While my company is not yet where I want it to be, it’s getting there and I’m convinced that between our brave men and women in the military who fight for our freedom, and what’s left of our capitalist environment is what has allowed me to pursue my own dreams. I believe it is people who can erode trust and integrity, and not capitalism. You can argue that capitalism is the fuel that feeds the fire, but I’ve not seen a better alternative in my own books or studies. ALL environments breed bacteria. Capitalism is what made this country a world dominator. I’ve always favored being on the winning team myself. Everyone here has the opportunity, but not everyone is up for the challenge. Even still, those not up for the challenge can still become a valuable part of the machine that does business, if they really care to. Those that ascend from being that small gear in the box (a critical part of the whole) are called entrepreneurs. These are people who take a chance, and if all goes right, make some money–and I want them to have that money because the by-product is more jobs. We have a lot of broken machines right now, and I know some whose motivation to fix the machine is dying because there is no incentive to fix it.

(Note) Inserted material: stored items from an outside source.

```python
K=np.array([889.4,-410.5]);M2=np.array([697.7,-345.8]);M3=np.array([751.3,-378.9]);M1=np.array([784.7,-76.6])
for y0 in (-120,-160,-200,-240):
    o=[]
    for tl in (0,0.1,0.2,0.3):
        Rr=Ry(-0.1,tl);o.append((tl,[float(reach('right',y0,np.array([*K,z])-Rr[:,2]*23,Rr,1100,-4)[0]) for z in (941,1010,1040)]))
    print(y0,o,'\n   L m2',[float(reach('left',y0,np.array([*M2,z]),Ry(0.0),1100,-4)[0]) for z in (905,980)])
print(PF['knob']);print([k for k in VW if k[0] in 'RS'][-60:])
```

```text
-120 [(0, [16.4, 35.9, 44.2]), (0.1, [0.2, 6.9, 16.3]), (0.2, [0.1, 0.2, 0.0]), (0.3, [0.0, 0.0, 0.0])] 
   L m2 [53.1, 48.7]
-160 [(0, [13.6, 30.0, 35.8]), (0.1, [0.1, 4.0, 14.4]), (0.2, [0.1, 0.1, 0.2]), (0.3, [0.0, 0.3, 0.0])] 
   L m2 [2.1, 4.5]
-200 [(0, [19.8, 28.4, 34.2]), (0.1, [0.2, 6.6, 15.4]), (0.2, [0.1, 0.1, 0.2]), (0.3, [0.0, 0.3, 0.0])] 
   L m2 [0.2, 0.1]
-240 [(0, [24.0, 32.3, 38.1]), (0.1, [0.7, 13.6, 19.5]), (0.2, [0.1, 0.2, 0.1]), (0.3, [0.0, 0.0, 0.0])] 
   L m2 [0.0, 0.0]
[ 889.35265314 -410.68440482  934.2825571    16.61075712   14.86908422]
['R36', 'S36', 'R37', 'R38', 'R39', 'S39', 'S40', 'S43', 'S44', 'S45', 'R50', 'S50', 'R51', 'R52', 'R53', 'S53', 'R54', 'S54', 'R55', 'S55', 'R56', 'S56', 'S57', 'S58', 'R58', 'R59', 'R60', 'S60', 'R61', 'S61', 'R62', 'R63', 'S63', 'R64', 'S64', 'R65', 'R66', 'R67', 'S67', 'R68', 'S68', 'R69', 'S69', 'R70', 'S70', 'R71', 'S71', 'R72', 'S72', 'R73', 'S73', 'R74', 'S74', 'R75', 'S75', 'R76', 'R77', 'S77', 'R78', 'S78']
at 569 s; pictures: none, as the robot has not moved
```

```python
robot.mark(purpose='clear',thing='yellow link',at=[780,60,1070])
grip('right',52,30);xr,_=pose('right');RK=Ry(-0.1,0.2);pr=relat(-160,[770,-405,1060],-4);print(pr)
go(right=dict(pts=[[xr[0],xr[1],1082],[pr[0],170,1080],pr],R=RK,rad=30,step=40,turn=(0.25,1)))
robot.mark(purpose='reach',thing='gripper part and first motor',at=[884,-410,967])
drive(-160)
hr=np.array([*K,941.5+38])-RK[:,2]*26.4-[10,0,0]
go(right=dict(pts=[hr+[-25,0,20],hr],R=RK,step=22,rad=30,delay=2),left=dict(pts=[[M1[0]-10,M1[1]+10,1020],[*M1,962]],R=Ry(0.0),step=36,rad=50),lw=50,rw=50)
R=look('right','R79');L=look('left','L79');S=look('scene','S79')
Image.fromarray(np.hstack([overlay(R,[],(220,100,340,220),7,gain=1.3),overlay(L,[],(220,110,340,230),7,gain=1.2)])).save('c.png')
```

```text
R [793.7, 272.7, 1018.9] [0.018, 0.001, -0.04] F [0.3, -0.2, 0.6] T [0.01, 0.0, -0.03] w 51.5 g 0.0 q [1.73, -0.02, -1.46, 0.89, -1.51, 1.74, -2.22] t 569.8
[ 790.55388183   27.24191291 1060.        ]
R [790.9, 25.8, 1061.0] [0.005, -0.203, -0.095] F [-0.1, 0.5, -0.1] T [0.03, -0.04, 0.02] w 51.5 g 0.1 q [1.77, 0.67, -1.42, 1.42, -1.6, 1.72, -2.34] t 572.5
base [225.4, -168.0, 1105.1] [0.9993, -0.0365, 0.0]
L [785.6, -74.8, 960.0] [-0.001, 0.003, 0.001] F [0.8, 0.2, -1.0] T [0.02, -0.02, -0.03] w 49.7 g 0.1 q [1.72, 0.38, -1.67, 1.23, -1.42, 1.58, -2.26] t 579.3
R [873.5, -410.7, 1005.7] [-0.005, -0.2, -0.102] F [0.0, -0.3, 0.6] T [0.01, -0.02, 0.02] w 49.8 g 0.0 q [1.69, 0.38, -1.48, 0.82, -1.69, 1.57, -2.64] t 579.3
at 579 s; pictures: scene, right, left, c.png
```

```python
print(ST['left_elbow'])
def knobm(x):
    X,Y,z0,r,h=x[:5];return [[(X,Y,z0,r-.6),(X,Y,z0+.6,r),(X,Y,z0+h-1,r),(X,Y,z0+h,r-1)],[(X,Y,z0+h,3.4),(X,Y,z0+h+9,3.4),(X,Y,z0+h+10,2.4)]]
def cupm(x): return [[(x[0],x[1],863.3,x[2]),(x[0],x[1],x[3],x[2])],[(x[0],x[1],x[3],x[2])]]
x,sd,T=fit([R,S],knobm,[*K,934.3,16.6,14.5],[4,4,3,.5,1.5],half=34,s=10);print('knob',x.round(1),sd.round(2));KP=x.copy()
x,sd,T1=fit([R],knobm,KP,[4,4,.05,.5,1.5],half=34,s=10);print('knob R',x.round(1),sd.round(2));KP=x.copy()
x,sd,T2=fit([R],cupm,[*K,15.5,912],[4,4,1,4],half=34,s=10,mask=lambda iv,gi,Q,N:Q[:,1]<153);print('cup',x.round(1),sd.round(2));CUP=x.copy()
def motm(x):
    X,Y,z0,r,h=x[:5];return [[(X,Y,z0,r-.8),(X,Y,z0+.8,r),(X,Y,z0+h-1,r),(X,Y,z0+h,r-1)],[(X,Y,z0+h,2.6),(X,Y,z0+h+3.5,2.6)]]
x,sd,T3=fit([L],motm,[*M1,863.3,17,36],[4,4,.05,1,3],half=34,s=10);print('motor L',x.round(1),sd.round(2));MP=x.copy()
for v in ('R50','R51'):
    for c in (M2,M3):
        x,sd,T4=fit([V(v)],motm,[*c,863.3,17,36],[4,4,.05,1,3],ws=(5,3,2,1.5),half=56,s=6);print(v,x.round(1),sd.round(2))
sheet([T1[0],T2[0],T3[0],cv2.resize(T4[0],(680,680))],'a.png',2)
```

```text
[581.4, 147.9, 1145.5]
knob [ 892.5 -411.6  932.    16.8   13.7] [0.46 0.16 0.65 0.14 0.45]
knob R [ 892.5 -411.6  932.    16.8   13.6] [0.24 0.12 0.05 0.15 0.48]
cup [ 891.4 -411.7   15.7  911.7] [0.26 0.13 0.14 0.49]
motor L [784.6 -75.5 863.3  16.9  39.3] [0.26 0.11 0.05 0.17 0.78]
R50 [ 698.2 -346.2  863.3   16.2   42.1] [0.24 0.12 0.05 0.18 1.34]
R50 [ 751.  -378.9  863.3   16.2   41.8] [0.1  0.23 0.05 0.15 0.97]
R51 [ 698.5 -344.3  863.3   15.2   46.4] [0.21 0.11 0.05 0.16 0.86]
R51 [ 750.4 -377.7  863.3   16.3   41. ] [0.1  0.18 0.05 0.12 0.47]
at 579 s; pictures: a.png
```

I want so much for others, and even my own children to feel the surge of an entrepreneurial seizure and be able to act on it if they dare to, and consequently, be free to fail as well. Those who dare to take the gamble should get the pay-off. If those who succeed are anything like me, they will give freely back to society in the ways most important to them.
In sum, I’m the one you may call a capitalist pig, but I take care of a great group team and their families in this process… and I will continue to do so for as long as I’m empowered. Now, if you’ll excuse me, I’m working on some ideas for world peace. Thanks for the ear.